MEMS Speaker Overview
MEMS microspeakers are constructed in an entirely different way from conventional miniature speakers. Rather than using inductive coils and magnets, they rely on a voltage-driven capacitive actuator, and they are entirely manufactured using a monolithic solid-state fabrication process in a semiconductor wafer foundry. This fabrication process delivers much tighter speaker-to-speaker consistency than is possible with a conventional driver made up of an assembly of many moving parts. They offer full-range performance, eliminating crossover networks that introduce complexity and sometimes even phase differences. This is particularly important considering this year’s other big audio trend—spatial audio, where the phase response is critical to accurate reproduction. Piezo-MEMS speakers are also compact in size and low power, making them economical on both space and power consumption. Finally, they are surface-mount technology (SMT) reflowable, offering yield and quality advantages in device manufacturing.

MEMS microspeakers are now commercially available and seeing fast evolution and adoption in true wireless stereo (TWS) earbuds and in-ear monitors (IEM). With the emergence of these small form-factor transducers comes the need to address how to measure its performance and ensure product quality.

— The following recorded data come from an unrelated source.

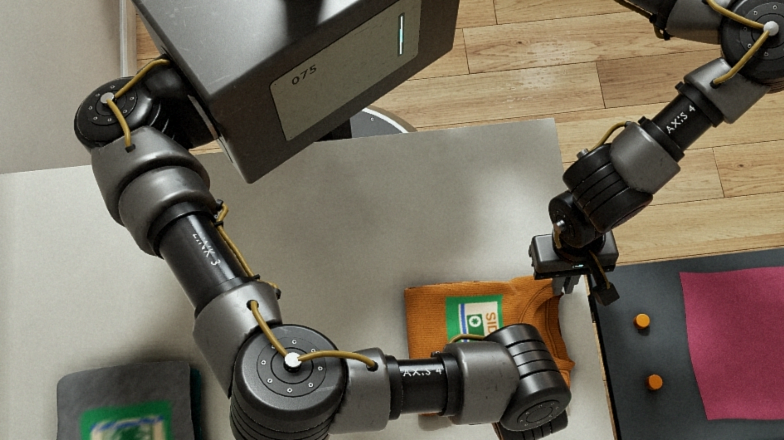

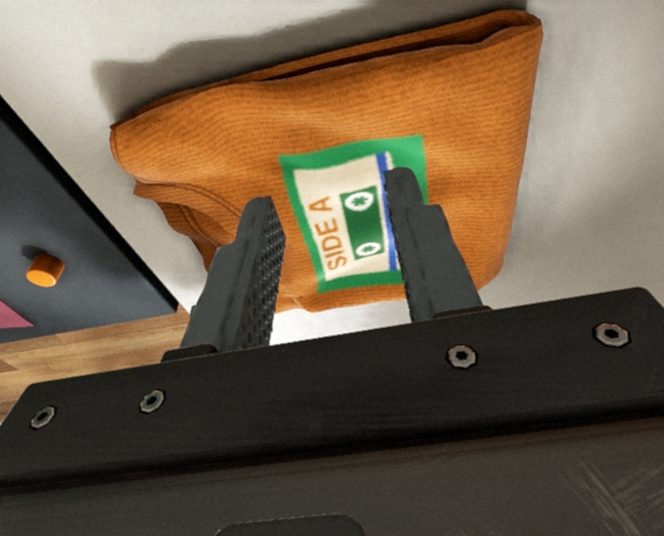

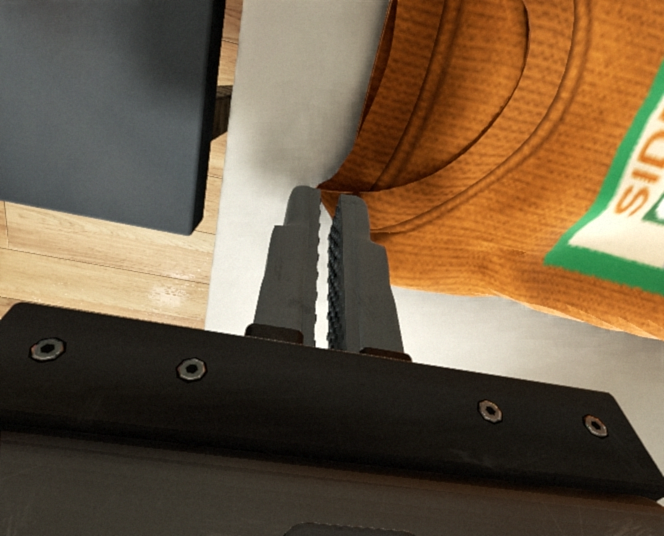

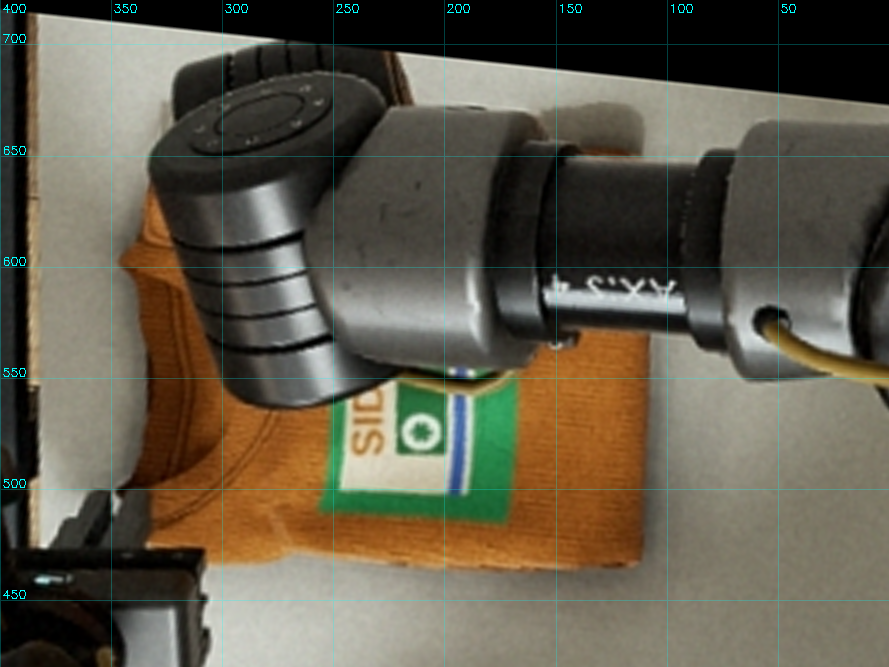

While these advantages are leading to rapid adoption in devices such as hearing aids, earbuds, professional in-ear monitors, smart glasses, and more, they are not without their challenges. The
maximum sound pressure level (SPL) in the low frequencies is typically less than is required for a leak-tolerant active noise cancelling (ANC) system compared with conventional headphone drivers, limiting their use for ANC earbuds to a mid/high frequency tweeter in a two-way configuration. However, in recent months, manufacturers have made rapid progress in overcoming these
limitations, thus broadening their applications. For example, xMEMS’ new Cypress Piezo-MEMS speaker, showcased at the recent Consumer Electronics Show (CES), delivers up to 140dB SPL in the low-frequency band—more than sufficient for ANC applications.

The cost of MEMS-driven products is also decreasing as this technology is more widely adopted. While early MEMS earbuds were priced well over $1000, recently launched models such as the Creative Labs Aurvana bring this technology’s high-quality sound to TWS products below a $200 price point. As this technology moves toward becoming the de facto standard, the outlook for this market is positive.